Se me cortó la respiración. Ricardo Holman. Emilio lo había idolatrado. Su muerte había golpeado duro a Emilio. ¿Pero su hija? ¿Kenia era la hija de Ricardo? ¿Y qué estaba haciendo Emilio con ella? Las piezas comenzaban a encajar en una imagen mucho más fea.
—Y —continuó Kevin, bajando la voz—, escuché que Emilio ha estado usando fondos de... bueno, de Emilio y tuyos, para entrenarla en secreto. Ha estado invirtiendo todo en ella, impulsándola, tratando de convertirla en la próxima campeona. Tu campeona, Ariadna. Ha estado usando su dinero compartido para construir la carrera de ella.
El shock fue tan inmenso que eclipsó momentáneamente el dolor. Mi carrera. Mi dinero. Mi futuro. Todo ello, canalizado hacia Kenia. Esto no era solo traición; era una destrucción total de mi identidad profesional, de mi seguridad financiera. El hombre que se suponía que era mi socio, mi entrenador, mi mayor apoyo, había desmantelado sistemáticamente mi vida y se la había entregado a otra.
—Yo... no puedo —tartamudeé, las palabras atascándose en mi garganta. Mi mente daba vueltas, tratando de reconciliar al Emilio que conocía con este monstruoso extraño. El hombre que había gestionado meticulosamente mi entrenamiento, que había celebrado cada victoria conmigo, había estado planeando en secreto mi reemplazo.
—¿Ariadna? ¿Sigues ahí? —La voz de Kevin sonaba preocupada.
—Estoy aquí —logré decir—. Es solo que... no puedo procesar esto ahora mismo. Simplemente no puedo escuchar más. —El peso de todo era aplastante.
Justo cuando colgué, mi celular vibró de nuevo. Esta vez, era una notificación de nuestra cuenta bancaria conjunta. Una transferencia grande. Una transferencia muy grande. Mi mente se quedó en blanco. Realmente lo estaba haciendo. Estaba vaciando nuestras cuentas.
Mis dedos temblaron mientras marcaba el número de Emilio. Sonó, y sonó, y sonó. Finalmente, después de lo que pareció una eternidad, contestó. Su voz era arrastrada, distante.
—¿Qué?
—Emilio, ¿qué fue esa transferencia? —Mi voz era tensa, apenas un susurro—. ¿Qué estás haciendo con nuestro dinero?
Una larga pausa. Luego, un suspiro.
—Es para el entrenamiento de Kenia. Y su nuevo departamento. Su padre no le dejó nada. Necesita un lugar donde vivir, un entrenador. La estoy ayudando. —Su tono era plano, desprovisto de cualquier emoción, como si estuviera hablando del clima.
—¿Ayudándola? —Mi voz se alzó, quebrándose—. ¿Con nuestro dinero? ¡Emilio, eso es ilegal! ¡Es propiedad compartida! ¡No puedes simplemente tomarlo y dárselo a... a tu amante! —La palabra sabía vil en mi lengua.
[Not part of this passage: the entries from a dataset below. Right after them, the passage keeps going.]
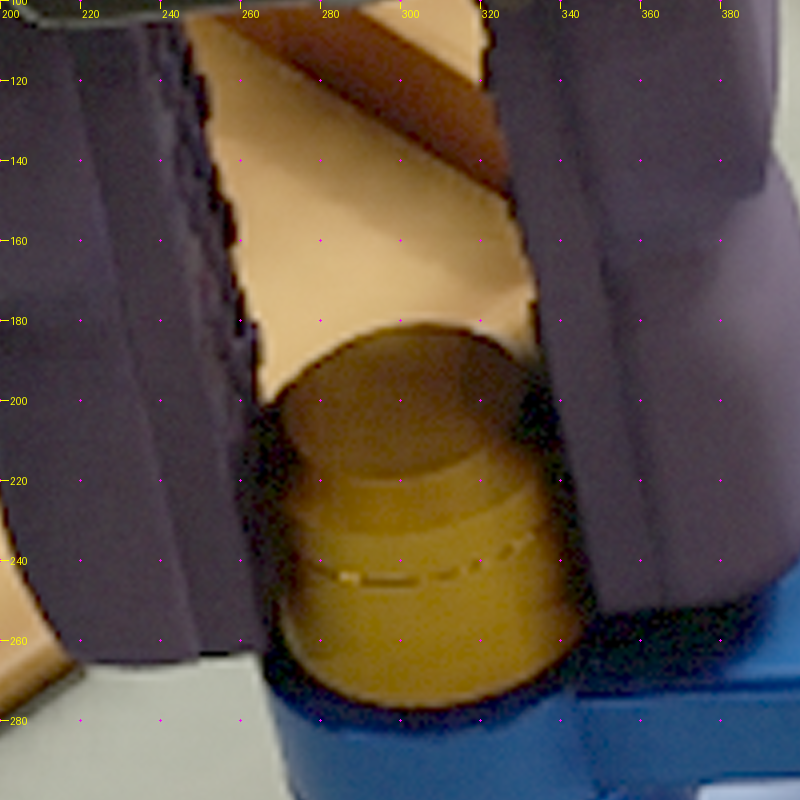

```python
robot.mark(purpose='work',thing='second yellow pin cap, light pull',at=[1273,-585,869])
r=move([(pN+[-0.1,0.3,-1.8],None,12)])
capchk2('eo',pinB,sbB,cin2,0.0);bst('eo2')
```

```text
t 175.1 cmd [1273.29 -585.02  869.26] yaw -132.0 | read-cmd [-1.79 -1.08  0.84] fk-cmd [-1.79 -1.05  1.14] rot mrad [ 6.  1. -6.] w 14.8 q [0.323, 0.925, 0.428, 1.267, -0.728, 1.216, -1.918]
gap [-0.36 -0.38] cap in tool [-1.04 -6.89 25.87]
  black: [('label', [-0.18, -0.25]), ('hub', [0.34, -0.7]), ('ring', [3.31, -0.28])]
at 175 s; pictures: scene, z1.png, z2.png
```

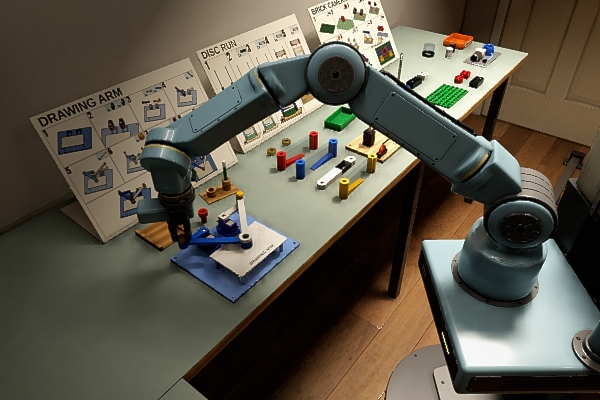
—¿Amante? —Se burló, su voz teñida de desdén—. No seas tan dramática, Ariadna. Kenia es una atleta talentosa. Se merece una oportunidad. ¿Y tú? Estás lesionada. Estás acabada. ¿Para qué necesitas dinero? Solo para estar sentada en casa, sin hacer nada. —Hizo una pausa—. Además, es mi dinero de todos modos. La mayor parte. No has trabajado en meses.
El descaro. La pura y absoluta crueldad de sus palabras me robó el aliento.
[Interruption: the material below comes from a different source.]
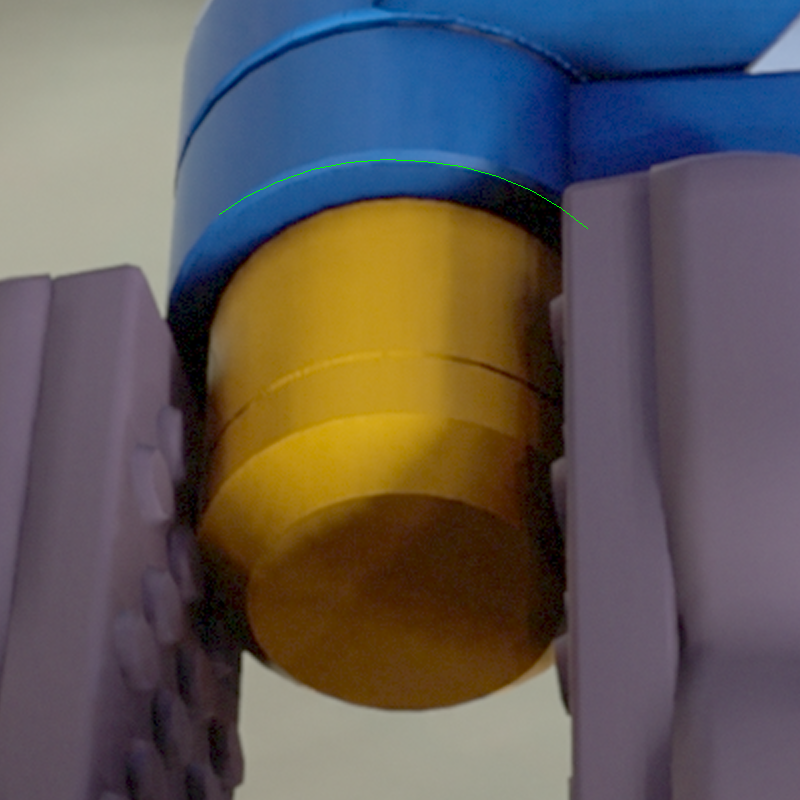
—¿Mi dinero? ¡Emilio, yo fui la que consiguió los patrocinios, los premios en efectivo! ¡Yo era la que estaba en el hielo, rompiéndome el cuerpo por nosotros! ¡Eras mi entrenador, mi esposo, se suponía que debías proteger mis intereses! —Mi voz temblaba, todo mi cuerpo vibraba con una energía furiosa y desesperada—. ¡Esto es propiedad de la sociedad conyugal! ¡Legalmente, la mitad es mía!